Bagaimana kita harus memperlakukan alam semesta ini?

a. Prinsip Tanggung Jawab


Manusia mempunyai tanggung jawab baik terhadap alam semesta seluruhnya dan
integritasnya, maupun terhadap keberadaan dan kelestariannya. Setiap bagian dan
benda di alam semesta ini diciptakan oleh Tuhan dengan tujuannya masing-
masing, terlepas dari apakah tujuan itu untuk kepentingan manusia atau tidak.

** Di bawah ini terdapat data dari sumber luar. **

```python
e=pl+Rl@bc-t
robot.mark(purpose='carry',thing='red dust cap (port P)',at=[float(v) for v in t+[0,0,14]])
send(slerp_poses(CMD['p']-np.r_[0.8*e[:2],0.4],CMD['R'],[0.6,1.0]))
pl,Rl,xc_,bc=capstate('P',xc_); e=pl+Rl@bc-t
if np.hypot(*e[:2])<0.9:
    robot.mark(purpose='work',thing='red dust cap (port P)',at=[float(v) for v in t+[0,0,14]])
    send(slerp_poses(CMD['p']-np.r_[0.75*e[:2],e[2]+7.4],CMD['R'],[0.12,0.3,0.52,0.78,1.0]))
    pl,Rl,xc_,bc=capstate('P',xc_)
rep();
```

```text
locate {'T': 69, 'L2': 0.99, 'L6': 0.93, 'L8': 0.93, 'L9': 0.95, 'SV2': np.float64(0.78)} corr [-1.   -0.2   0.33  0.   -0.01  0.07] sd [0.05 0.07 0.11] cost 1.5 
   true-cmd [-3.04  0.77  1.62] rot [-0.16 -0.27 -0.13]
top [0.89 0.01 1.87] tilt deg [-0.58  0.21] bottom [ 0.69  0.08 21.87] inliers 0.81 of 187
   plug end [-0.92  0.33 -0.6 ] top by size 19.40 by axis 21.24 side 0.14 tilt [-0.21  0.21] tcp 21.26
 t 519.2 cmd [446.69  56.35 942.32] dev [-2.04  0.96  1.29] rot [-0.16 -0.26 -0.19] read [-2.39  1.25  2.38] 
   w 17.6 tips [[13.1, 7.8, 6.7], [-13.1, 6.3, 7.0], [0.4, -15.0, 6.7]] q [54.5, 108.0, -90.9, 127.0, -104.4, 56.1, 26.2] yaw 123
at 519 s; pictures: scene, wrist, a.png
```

Oleh karena itu, manusia sebagai bagian dari alam semesta, bertanggung jawab
pula untuk menjaga dan melestarikannya.
b. Prinsip Solidaritas
Manusia adalah bagian integral dari alam semesta. Lebih dari itu, dalam perspektif
ekosentrisme, manusia mempunyai kedudukan sederajat dan setara dengan alam
dan semua makhluk lain di alam ini. Kenyataan ini membangkitkan dalam diri
manusia perasaan solider, perasaan sepenanggungan dengan alam dan dengan
sesama makhluk hidup lain.
c. Prinsip Kasih Sayang dan Kepedulian terhadap Alam
Apabila sudah tertanam prinsip ini pada setiap hati manusia, maka pastilah yang
ada hanya rasa untuk mencintai, menyayangi, dan melestarikan alam semesta dan
seluruh isinya, tanpa diskriminasi dan tanpa dominasi. Kasih sayang dan
kepedulian ini juga muncul dari kenyataan bahwa semua makhluk hidup
mempunyai hak untuk dilindungi, dipelihara, tidak disakiti, dan dirawat.